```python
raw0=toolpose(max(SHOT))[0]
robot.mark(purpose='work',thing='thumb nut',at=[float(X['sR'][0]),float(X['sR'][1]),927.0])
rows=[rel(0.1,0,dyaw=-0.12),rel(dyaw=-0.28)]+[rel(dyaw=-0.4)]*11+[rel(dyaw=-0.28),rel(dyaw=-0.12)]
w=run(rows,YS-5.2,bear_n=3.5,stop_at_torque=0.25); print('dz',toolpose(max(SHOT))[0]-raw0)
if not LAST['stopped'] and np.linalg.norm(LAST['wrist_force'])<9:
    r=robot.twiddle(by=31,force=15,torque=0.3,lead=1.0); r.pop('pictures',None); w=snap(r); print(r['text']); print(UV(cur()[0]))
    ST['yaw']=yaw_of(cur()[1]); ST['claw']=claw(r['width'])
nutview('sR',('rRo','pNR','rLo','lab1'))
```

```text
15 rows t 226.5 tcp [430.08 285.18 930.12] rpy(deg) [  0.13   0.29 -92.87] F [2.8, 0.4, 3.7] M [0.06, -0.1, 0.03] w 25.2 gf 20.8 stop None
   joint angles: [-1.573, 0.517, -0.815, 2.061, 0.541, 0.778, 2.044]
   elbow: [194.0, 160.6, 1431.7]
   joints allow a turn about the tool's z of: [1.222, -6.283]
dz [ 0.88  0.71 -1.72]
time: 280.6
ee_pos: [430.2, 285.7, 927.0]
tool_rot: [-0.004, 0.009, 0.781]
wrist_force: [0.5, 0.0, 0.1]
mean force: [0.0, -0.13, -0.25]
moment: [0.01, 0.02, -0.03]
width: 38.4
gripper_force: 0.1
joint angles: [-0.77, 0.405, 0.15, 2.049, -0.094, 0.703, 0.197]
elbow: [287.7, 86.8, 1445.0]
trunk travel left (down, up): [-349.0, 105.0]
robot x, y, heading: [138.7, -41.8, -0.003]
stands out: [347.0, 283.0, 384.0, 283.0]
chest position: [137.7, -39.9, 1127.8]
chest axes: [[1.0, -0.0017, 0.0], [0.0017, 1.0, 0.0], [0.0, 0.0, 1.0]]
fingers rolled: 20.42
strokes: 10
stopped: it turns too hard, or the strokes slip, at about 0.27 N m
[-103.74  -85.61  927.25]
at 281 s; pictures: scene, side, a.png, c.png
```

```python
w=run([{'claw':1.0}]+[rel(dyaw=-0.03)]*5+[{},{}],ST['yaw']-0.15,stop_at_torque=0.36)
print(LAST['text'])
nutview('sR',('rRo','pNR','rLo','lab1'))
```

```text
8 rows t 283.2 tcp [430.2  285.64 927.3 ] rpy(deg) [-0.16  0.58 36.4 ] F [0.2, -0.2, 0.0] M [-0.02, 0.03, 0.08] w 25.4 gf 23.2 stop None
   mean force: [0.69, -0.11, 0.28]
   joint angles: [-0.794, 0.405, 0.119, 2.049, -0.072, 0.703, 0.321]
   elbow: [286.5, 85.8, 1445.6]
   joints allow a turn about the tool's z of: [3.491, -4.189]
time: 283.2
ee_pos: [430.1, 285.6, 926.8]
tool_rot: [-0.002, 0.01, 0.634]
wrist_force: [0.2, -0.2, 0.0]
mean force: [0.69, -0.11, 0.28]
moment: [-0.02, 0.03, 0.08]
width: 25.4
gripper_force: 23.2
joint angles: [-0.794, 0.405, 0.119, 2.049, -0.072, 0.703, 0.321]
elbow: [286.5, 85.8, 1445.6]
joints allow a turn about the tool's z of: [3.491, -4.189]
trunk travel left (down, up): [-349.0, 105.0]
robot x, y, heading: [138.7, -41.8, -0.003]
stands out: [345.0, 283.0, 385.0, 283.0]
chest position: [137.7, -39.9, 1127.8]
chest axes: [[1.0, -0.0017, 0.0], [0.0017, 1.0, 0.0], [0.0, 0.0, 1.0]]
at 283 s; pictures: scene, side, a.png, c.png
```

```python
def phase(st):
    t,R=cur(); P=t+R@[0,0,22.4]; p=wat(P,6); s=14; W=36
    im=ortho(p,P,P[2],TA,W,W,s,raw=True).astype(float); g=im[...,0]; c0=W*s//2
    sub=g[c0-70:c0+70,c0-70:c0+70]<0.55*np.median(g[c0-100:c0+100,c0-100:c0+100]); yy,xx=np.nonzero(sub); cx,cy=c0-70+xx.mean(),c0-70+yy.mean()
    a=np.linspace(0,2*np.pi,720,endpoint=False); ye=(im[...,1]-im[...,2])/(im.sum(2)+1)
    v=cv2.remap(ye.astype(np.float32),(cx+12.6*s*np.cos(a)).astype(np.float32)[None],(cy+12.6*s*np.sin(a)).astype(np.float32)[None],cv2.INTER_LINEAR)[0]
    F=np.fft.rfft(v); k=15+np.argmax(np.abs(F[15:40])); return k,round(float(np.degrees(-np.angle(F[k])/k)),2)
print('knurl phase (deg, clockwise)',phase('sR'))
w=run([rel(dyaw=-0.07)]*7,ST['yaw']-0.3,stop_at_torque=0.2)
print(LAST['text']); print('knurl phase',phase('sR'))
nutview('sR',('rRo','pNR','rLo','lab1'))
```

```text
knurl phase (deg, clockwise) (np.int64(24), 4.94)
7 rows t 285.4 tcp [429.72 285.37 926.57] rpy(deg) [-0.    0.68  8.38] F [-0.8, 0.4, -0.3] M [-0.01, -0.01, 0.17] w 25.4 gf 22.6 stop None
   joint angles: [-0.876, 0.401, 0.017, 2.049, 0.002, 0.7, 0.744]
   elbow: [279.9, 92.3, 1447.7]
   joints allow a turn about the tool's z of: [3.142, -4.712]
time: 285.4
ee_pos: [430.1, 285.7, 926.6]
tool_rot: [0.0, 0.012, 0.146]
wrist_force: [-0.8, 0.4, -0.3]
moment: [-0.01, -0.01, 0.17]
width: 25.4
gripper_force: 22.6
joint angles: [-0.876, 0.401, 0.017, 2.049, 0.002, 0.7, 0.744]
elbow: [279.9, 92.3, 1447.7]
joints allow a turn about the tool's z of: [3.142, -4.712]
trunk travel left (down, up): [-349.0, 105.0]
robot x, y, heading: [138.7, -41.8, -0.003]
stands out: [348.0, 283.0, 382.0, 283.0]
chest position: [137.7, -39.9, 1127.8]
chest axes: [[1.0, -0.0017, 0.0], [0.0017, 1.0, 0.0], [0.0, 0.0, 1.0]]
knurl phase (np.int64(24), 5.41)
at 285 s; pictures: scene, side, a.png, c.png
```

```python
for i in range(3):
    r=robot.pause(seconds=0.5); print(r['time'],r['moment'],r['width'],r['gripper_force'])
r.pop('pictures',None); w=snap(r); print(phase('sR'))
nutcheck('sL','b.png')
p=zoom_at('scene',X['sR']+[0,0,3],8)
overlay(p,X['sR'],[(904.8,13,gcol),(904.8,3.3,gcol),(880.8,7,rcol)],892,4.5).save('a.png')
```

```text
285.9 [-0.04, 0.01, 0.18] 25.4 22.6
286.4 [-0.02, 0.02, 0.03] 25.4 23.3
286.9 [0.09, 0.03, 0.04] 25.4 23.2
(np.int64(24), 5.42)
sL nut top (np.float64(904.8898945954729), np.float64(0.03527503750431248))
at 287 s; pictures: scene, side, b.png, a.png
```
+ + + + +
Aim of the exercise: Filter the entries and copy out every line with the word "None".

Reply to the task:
    r=robot.twiddle(by=31,force=15,torque=0.3,lead=1.0); r.pop('pictures',None); w=snap(r); print(r['text']); print(UV(cur()[0]))
15 rows t 226.5 tcp [430.08 285.18 930.12] rpy(deg) [  0.13   0.29 -92.87] F [2.8, 0.4, 3.7] M [0.06, -0.1, 0.03] w 25.2 gf 20.8 stop None
8 rows t 283.2 tcp [430.2  285.64 927.3 ] rpy(deg) [-0.16  0.58 36.4 ] F [0.2, -0.2, 0.0] M [-0.02, 0.03, 0.08] w 25.4 gf 23.2 stop None
    v=cv2.remap(ye.astype(np.float32),(cx+12.6*s*np.cos(a)).astype(np.float32)[None],(cy+12.6*s*np.sin(a)).astype(np.float32)[None],cv2.INTER_LINEAR)[0]
7 rows t 285.4 tcp [429.72 285.37 926.57] rpy(deg) [-0.    0.68  8.38] F [-0.8, 0.4, -0.3] M [-0.01, -0.01, 0.17] w 25.4 gf 22.6 stop None
r.pop('pictures',None); w=snap(r); print(phase('sR'))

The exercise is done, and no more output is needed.